Évoquant la possibilité d’un retrait américain de l’OTAN, Baud rappelle que l’OTAN repose sur le parapluie nucléaire américain et que son retrait la rendrait de facto obsolète. Si les États-Unis se désengageaient, une Europe de la défense pourrait émerger, mais elle nécessiterait une vision commune en matière de politique étrangère, actuellement inexistante. Baud met en lumière les priorités divergentes des États membres de l’UE. Il critique également la récupération politique interne des tensions internationales. Contrairement au récit dominant, Baud souligne que l’Europe a dépensé davantage pour l’achat de produits pétroliers russes que pour aider l’Ukraine, révélant des priorités économiques paradoxales. Il pointe également la dépendance européenne aux armements américains et la faiblesse de son propre complexe militaro-industriel.
l’Europe a dépensé davantage pour l’achat de produits pétroliers russes que pour aider l’Ukraine
Baud insiste sur le fait que la meilleure sécurité réside dans de bonnes relations avec ses voisins, y compris la Russie . Il déplore le manque de volonté de dialogue avec Moscou, citant l’argument fallacieux de ne pas faire de prime à l’agresseur . Il rappelle l’incohérence de Macron, qui prônait initialement de ne pas humilier la Russie avant d’adopter une posture belliqueuse. Selon Baud, Macron manque de crédibilité sur la scène internationale et a été exclu des négociations. Il dénonce les mensonges proférés par Macron, notamment sur la responsabilité de la rupture des accords de Minsk. Ces accords étaient un accord interne à l’Ukraine, garanti par la France, l’Allemagne et la Russie, et plusieurs dirigeants occidentaux ont reconnu n’avoir jamais eu l’intention de les appliquer, cherchant à gagner du temps pour réarmer l’Ukraine.
Face à la perspective de négociations, la Russie est en position de force et dictera ses termes. La principale inconnue réside dans la position de l’Europe, qui semble actuellement s’opposer à toute négociation, malgré les discussions en cours entre les États-Unis et l’Ukraine.
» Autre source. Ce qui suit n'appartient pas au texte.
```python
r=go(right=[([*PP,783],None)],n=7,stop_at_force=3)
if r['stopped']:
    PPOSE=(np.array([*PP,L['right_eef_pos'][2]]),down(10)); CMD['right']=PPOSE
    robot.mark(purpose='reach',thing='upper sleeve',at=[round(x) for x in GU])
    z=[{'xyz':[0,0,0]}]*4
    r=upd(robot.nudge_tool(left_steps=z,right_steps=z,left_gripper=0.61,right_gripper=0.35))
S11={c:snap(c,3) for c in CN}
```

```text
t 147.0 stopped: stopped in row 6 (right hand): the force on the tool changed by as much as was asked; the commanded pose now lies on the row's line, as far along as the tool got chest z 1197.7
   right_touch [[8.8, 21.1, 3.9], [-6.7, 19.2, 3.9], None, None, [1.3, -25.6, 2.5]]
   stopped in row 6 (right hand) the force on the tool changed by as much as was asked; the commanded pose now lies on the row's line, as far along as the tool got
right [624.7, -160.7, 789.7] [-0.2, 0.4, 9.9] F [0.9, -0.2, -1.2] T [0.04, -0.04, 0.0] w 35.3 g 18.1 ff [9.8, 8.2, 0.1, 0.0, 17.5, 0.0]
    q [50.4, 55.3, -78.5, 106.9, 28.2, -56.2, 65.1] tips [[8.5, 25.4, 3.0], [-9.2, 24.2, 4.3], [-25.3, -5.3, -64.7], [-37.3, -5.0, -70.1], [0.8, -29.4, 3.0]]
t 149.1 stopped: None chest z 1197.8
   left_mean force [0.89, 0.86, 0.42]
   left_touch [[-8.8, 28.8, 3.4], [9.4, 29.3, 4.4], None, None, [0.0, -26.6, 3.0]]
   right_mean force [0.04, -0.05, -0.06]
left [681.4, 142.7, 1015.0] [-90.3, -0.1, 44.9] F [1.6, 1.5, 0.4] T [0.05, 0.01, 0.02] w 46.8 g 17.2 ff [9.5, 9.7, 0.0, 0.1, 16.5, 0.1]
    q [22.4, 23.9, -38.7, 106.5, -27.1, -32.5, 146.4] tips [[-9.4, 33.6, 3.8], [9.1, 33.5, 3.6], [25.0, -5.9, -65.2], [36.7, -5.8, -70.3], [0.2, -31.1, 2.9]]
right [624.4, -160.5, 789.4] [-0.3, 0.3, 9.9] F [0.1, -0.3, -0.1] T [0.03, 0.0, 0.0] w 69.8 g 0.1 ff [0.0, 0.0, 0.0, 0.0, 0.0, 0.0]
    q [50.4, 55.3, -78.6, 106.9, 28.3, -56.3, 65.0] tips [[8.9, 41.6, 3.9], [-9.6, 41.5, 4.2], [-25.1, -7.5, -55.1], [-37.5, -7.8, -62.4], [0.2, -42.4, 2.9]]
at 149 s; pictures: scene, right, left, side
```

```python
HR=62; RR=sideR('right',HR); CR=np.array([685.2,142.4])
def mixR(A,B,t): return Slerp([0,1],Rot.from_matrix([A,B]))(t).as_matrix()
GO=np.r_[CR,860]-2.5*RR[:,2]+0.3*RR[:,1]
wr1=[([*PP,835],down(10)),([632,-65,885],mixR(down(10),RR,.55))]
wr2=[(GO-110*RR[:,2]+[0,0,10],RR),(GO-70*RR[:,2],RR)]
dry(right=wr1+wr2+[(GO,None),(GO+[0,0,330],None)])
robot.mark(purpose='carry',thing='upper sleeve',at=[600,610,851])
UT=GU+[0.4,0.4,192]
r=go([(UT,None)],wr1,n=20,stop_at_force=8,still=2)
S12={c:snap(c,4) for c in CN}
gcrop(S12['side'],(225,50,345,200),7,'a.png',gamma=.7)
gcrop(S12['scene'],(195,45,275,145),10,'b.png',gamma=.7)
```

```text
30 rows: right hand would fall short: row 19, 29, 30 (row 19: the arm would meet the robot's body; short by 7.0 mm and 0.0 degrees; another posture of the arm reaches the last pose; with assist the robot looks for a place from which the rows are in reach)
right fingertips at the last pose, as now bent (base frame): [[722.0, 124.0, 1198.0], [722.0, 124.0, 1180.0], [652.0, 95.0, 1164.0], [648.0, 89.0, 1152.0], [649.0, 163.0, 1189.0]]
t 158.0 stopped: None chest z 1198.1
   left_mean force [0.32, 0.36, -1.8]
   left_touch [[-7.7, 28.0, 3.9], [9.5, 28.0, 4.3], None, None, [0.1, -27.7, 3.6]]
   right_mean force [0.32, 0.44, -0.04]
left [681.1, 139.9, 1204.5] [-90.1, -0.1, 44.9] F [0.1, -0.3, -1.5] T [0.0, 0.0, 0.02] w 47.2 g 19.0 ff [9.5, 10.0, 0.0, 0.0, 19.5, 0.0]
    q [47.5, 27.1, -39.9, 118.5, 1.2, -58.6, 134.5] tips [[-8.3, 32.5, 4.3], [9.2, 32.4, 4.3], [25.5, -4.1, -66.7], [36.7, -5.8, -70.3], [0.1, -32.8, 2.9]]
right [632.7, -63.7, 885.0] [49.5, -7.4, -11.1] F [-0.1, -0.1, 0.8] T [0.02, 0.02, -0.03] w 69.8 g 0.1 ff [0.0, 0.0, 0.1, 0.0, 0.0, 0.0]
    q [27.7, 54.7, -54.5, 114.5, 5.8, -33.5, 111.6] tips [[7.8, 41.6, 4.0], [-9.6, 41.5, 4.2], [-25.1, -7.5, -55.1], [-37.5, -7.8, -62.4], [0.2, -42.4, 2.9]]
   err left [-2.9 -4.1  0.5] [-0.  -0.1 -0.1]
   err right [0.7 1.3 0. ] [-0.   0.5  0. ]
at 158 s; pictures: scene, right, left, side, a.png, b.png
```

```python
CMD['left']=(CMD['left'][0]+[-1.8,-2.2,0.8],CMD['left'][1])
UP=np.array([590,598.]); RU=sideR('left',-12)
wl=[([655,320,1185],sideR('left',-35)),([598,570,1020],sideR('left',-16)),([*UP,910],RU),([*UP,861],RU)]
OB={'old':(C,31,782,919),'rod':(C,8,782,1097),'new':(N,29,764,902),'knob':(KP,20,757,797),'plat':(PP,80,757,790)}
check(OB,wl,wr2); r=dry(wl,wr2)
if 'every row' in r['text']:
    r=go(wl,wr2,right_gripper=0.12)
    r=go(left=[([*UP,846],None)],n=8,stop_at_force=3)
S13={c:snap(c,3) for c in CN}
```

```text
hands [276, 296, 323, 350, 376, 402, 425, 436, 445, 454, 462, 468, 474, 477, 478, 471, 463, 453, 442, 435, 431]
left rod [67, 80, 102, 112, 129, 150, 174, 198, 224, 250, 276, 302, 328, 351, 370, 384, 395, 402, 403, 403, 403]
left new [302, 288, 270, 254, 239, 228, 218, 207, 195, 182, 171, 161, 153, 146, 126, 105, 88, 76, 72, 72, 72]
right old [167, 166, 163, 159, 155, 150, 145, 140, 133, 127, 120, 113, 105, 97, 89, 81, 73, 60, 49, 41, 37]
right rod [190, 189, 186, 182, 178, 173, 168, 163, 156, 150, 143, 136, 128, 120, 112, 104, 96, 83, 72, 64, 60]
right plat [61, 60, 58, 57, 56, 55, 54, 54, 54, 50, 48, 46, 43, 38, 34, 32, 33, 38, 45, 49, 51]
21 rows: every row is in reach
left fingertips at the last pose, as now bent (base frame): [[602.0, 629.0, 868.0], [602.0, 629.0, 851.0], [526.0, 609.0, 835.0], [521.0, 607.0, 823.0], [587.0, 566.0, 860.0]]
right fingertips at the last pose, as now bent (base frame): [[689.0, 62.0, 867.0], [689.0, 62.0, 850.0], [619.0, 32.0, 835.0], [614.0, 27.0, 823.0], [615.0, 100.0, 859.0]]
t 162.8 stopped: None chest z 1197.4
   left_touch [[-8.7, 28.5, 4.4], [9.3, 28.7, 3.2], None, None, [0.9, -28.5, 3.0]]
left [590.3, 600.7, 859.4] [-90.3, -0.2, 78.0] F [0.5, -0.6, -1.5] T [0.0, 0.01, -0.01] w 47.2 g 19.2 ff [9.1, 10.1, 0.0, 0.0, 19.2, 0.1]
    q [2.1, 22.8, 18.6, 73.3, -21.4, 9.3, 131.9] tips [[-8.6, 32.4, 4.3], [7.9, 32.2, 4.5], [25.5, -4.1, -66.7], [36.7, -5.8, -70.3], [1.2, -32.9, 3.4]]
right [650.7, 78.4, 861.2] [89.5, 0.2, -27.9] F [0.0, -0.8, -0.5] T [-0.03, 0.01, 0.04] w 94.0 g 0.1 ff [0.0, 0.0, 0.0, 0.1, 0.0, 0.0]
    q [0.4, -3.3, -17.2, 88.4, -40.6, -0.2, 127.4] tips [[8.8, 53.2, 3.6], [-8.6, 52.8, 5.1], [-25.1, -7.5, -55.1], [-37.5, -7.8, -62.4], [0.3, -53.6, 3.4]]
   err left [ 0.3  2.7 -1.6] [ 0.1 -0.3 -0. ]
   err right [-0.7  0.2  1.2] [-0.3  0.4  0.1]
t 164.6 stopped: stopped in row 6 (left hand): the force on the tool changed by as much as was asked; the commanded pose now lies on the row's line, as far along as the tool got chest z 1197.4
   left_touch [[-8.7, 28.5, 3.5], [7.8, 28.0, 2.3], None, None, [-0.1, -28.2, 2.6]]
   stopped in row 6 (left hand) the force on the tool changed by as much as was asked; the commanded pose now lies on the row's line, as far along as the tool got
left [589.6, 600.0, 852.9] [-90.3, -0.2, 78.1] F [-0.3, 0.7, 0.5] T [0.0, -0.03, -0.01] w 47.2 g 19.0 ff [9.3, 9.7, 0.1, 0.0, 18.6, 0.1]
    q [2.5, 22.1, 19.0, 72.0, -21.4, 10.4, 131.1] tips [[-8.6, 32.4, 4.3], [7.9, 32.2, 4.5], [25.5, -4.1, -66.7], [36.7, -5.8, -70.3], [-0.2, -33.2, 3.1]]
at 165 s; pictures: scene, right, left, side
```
Concernant les allégations de collusion entre Washington et Moscou, Baud les relègue au rang du narratif européen, similaire au « Russia gate », totalement дискредитированный (totalement discrédité) . Il rappelle que maintenir des canaux de communication diplomatiques n’implique pas une sympathie particulière pour l’une ou l’autre partie . Baud note une différence d’approche entre l’administration Biden, marquée par une dimension personnelle et émotionnelle, et celle potentielle de Trump, qui analyserait le conflit sous un angle pragmatique et commercial, privilégiant la reconstruction de l’Amérique et considérant le front russe comme mineur par rapport à la Chine. Trump n’est pas pro-russe et a même menacé la Russie de sanctions en cas de refus de négocier . Baud contraste le manque de diversité et la pensée unique des médias français avec la vision plus large et factuelle du conflit qu’offre la presse américaine. Il déplore la crise profonde du journalisme français sur ce sujet.
Jacques Baud met en lumière la complexité du conflit ukrainien, les dynamiques souvent cachées entre les acteurs internationaux et les narratifs biaisés qui prévalent en Europe. Son expertise offre une perspective nuancée, soulignant les impasses d’une approche uniquement belliciste et la nécessité d’une analyse rationnelle pour envisager une résolution du conflit. La fin du conflit, bien que souhaitée par les États-Unis, reste incertaine et dépendra des positions de la Russie et de l’évolution de la position européenne.